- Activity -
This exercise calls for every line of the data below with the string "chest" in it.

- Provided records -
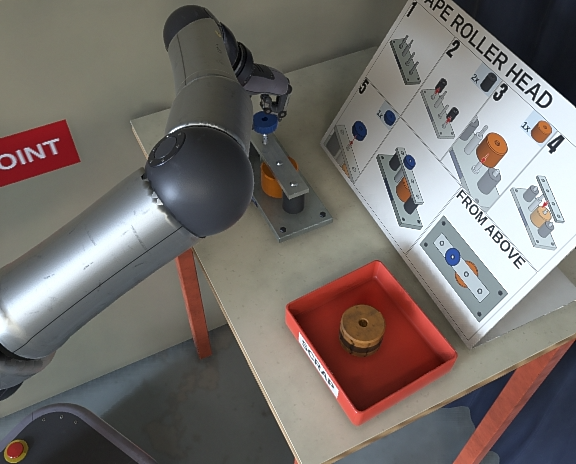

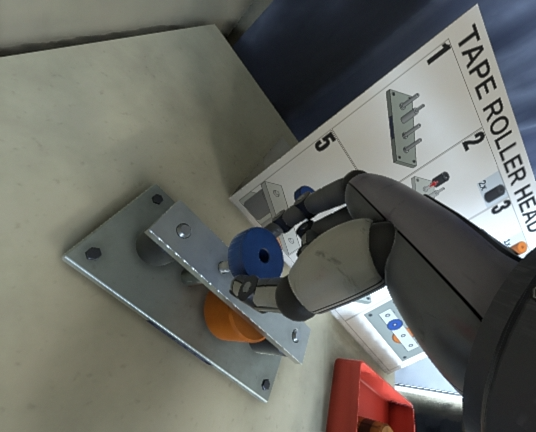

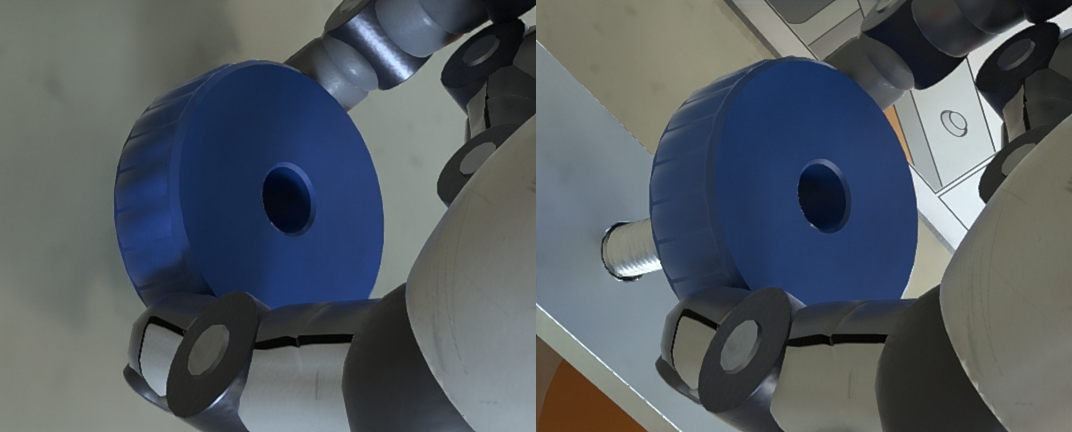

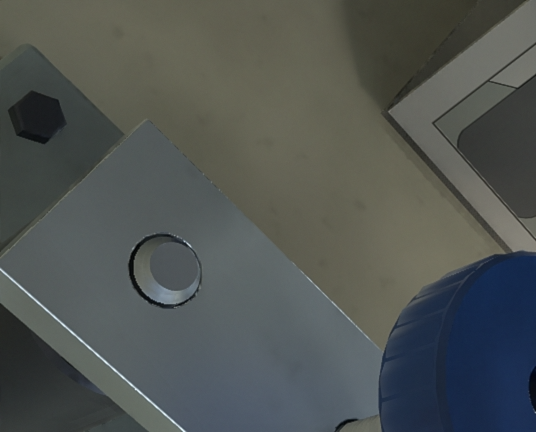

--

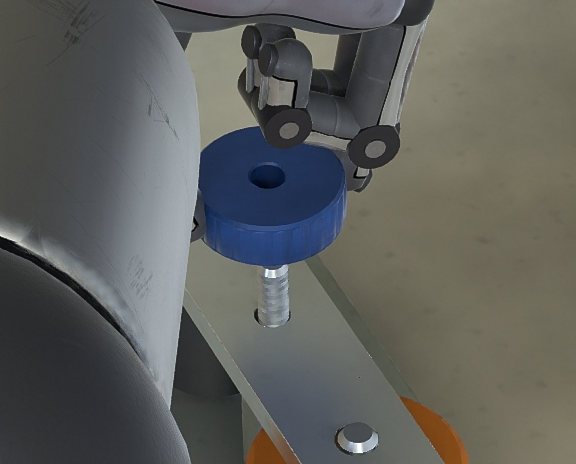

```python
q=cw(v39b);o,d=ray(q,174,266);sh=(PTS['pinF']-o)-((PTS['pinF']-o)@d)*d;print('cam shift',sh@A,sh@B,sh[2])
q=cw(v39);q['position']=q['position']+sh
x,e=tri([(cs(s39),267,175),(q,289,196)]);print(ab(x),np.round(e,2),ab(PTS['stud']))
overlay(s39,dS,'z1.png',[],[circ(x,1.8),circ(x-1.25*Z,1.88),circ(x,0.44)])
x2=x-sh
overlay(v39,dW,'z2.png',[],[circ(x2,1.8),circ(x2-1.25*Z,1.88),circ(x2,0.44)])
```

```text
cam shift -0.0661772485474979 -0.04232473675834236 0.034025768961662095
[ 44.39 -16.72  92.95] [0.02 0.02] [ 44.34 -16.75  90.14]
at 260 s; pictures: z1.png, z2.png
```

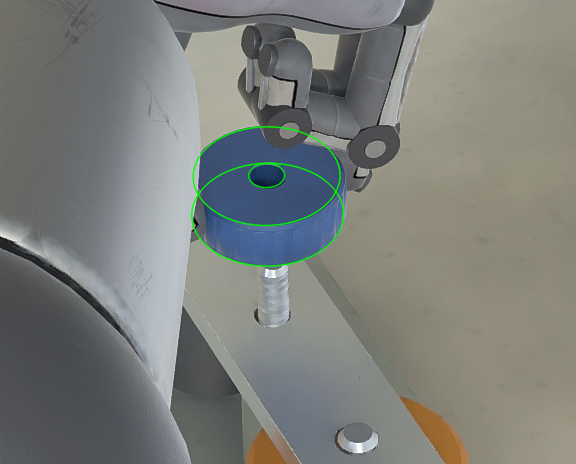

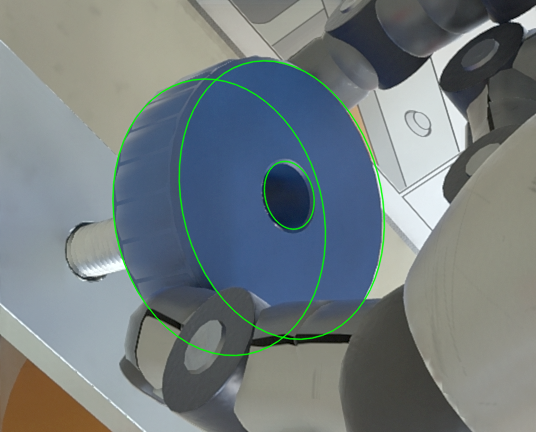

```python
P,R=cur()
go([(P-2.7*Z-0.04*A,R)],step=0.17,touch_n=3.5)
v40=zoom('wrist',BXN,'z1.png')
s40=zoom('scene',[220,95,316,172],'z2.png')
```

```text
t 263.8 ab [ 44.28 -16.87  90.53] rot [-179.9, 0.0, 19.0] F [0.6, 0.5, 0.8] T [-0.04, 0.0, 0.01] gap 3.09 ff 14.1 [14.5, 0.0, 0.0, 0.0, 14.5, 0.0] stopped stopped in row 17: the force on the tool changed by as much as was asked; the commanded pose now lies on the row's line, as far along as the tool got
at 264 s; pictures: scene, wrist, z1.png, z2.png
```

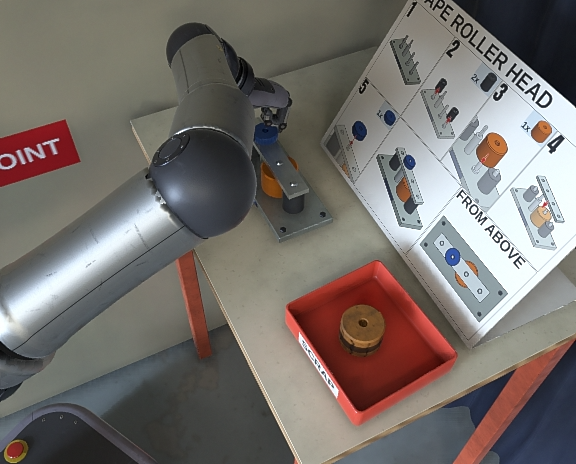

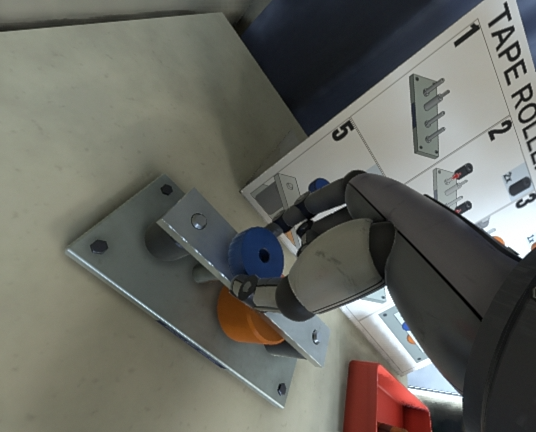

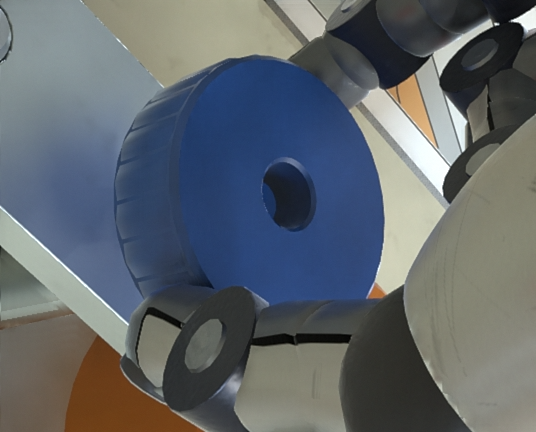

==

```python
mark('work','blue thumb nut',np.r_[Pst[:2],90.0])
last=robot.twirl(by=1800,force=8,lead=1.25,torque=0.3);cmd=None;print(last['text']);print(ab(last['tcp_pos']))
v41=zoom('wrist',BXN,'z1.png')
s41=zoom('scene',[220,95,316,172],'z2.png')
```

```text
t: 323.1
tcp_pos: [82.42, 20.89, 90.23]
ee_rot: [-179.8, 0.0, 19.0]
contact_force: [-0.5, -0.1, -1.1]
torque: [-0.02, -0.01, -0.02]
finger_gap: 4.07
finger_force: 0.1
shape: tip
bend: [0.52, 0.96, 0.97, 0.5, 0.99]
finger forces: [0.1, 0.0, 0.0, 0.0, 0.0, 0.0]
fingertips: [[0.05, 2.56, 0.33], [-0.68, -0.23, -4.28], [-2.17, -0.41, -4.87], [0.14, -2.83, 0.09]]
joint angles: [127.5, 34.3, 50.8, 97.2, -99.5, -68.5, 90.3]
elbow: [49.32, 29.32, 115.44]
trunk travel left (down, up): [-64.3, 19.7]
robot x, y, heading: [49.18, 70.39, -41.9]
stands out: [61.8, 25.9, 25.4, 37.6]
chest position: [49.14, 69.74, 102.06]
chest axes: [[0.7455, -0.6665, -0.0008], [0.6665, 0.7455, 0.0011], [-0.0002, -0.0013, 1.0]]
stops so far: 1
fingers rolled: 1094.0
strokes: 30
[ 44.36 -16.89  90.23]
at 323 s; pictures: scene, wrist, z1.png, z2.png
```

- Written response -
chest position: [49.14, 69.74, 102.06]
chest axes: [[0.7455, -0.6665, -0.0008], [0.6665, 0.7455, 0.0011], [-0.0002, -0.0013, 1.0]]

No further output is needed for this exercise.